Not to criticize you, ansh batra, but just to, I hope, inform you a little
and perhaps amuse you, simply because I enjoyed your comment about newbies
the most of the comments so far... :)
Yes, syntax highlighting certainly makes things easier to understand for
newbies. Consider perlop. This excerpt would just be so much harder
to understand if I hadn't copied the "syntax highlighting" from
perldoc.perl.org:
The fact that the only text within sight that is blue is the three
'$' characters (I'm sorry, I should have made that dollar sign that I just
typed blue; I'm sure I've confused most of the newbies now) clearly indicates
something that newbies would not have understood without the clarion
indicator of "blueness" (every newbie knows what blue means in that context;
that goes without saying).
But that pales in comparison to the boundless clarity that is only possible
by having the red parts be red.
The indentation getting a bit wonky in a couple of places is such a small price
to pay for these huge leaps in clarity of the text.
On a serious note, if you want to know about syntax highlighting at PerlMonks,
then there are several facilities provided for searching for such things.
I'm sure somebody will soon post links to no small number of previous
discussions. (Ah, yes, as I expected, this happened before I even finished
composing this.)
In the mean time, I'll summarize: If you want colors assigned to things based
on some algorithm that clearly fails when it tries to parse some Perl code
and fails even more interestingly when it tries to parse things that aren't
Perl code as if they were Perl code (or if you want to go the stackoverflow
route of assigning colors based on some vague feel of "bits of syntax that
are somewhat common to more than one programming language"), then you need
to pick the poison of your choice and impose it upon yourself.
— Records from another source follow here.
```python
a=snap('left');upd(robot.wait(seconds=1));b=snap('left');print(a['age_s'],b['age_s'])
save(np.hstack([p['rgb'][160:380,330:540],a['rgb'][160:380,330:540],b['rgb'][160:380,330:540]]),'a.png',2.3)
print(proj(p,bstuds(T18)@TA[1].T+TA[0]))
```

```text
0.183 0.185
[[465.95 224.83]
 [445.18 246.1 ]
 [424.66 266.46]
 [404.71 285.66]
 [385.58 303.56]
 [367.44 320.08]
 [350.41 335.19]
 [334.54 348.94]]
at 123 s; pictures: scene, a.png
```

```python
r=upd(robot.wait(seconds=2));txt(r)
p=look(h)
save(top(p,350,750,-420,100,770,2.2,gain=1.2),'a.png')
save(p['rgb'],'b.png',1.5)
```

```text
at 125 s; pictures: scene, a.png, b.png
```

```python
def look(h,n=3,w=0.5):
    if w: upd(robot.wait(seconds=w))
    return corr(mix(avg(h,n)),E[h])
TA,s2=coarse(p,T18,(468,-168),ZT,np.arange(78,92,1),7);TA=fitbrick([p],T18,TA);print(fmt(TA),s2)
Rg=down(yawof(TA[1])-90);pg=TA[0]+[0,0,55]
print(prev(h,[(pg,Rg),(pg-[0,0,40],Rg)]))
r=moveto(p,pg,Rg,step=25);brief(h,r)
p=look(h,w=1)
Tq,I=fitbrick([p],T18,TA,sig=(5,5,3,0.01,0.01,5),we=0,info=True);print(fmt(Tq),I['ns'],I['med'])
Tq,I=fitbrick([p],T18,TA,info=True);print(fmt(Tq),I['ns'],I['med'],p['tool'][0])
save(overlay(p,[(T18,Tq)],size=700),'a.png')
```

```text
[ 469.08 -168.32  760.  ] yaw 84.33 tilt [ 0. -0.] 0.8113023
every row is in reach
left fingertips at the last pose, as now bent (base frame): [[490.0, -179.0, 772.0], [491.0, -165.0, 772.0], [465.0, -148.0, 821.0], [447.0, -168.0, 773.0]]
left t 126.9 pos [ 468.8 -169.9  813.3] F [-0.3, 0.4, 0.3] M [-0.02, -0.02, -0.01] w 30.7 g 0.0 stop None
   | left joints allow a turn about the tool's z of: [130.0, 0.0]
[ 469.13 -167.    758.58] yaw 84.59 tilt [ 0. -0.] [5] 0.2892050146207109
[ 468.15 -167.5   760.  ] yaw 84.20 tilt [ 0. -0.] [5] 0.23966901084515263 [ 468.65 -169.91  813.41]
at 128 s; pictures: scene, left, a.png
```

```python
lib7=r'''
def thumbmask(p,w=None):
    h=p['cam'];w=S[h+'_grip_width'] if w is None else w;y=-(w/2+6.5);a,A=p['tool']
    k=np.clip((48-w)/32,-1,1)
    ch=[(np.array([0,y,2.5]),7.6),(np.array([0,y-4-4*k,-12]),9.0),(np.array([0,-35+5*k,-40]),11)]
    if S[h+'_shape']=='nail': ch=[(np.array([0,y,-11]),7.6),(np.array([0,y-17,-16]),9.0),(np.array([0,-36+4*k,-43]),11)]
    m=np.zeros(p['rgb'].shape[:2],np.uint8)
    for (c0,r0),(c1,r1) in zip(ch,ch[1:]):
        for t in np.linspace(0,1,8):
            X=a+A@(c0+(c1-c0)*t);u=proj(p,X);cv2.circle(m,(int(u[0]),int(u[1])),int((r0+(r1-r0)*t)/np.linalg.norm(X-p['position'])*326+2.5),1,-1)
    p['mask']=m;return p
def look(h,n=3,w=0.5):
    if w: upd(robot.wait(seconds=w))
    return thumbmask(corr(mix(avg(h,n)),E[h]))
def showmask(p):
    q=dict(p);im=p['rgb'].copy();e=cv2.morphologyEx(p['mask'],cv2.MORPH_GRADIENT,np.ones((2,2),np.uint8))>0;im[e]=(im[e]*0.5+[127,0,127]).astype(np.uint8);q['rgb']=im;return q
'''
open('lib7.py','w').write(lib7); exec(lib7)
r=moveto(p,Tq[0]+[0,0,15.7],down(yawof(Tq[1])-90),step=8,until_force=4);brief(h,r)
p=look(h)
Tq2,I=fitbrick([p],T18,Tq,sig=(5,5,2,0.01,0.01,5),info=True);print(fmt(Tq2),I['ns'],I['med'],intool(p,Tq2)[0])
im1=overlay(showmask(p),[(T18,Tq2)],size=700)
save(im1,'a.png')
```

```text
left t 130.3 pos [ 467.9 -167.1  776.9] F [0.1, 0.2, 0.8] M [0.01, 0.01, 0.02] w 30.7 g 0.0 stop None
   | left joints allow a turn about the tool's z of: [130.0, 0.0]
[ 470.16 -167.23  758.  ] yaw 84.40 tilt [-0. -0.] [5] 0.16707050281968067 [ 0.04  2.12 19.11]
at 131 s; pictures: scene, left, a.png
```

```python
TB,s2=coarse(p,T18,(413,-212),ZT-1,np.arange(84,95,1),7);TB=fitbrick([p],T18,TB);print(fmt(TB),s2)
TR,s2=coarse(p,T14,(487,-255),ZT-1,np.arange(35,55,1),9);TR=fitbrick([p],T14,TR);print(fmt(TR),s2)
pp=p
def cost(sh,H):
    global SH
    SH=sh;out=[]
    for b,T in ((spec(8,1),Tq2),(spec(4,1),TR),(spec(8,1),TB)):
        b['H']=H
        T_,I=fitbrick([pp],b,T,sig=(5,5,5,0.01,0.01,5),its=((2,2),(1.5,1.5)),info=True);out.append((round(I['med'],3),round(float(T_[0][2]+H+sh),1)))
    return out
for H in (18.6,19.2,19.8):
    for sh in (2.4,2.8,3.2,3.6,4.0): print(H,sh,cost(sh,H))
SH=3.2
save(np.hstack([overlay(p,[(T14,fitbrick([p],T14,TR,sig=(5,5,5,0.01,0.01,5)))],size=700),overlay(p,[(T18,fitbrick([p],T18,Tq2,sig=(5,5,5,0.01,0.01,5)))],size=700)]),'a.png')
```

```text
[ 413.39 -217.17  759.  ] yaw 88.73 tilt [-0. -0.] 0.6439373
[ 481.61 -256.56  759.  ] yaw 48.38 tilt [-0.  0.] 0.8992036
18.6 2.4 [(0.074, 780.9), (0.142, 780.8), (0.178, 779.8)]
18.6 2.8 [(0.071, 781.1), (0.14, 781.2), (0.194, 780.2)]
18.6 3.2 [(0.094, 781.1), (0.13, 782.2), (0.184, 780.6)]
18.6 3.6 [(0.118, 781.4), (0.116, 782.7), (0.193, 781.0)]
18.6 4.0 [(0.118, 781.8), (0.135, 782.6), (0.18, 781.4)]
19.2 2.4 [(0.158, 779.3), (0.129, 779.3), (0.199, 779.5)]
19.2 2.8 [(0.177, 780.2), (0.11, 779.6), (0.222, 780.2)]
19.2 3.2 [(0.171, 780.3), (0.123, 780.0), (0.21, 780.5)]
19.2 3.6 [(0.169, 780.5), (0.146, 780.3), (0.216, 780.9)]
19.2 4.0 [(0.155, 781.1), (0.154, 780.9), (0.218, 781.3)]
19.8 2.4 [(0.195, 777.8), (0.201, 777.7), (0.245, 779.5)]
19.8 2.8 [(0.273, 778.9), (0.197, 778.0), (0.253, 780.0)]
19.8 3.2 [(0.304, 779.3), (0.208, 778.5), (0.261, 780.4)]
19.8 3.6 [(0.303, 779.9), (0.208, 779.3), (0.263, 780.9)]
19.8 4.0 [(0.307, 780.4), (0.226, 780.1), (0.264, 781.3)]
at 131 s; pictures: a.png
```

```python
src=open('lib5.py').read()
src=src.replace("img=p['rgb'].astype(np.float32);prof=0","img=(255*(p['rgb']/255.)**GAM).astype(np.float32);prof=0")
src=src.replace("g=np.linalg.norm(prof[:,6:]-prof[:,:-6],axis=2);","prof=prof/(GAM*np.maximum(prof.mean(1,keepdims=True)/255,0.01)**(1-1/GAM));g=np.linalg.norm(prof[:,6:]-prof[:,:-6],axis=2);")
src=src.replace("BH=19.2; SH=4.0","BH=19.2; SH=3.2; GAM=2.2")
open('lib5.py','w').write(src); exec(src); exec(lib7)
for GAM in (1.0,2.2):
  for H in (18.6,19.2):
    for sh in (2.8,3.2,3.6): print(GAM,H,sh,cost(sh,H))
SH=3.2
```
And that
isn't particularly hard. I'm sure some of the linked threads even provide
instructions (but I didn't check).
Though, if anyone still thinks that either of those approaches won't often
decrease clarity, then I suspect that mostly means that they don't
pay all that much attention much of the time. (:
BTW, the perldoc example is just something I stumbled upon last week. I
wasn't even looking for examples of "syntax highlighting gone wrong". I
run into those often enough without looking for them and that's even though
I never use syntax highlighting by choice.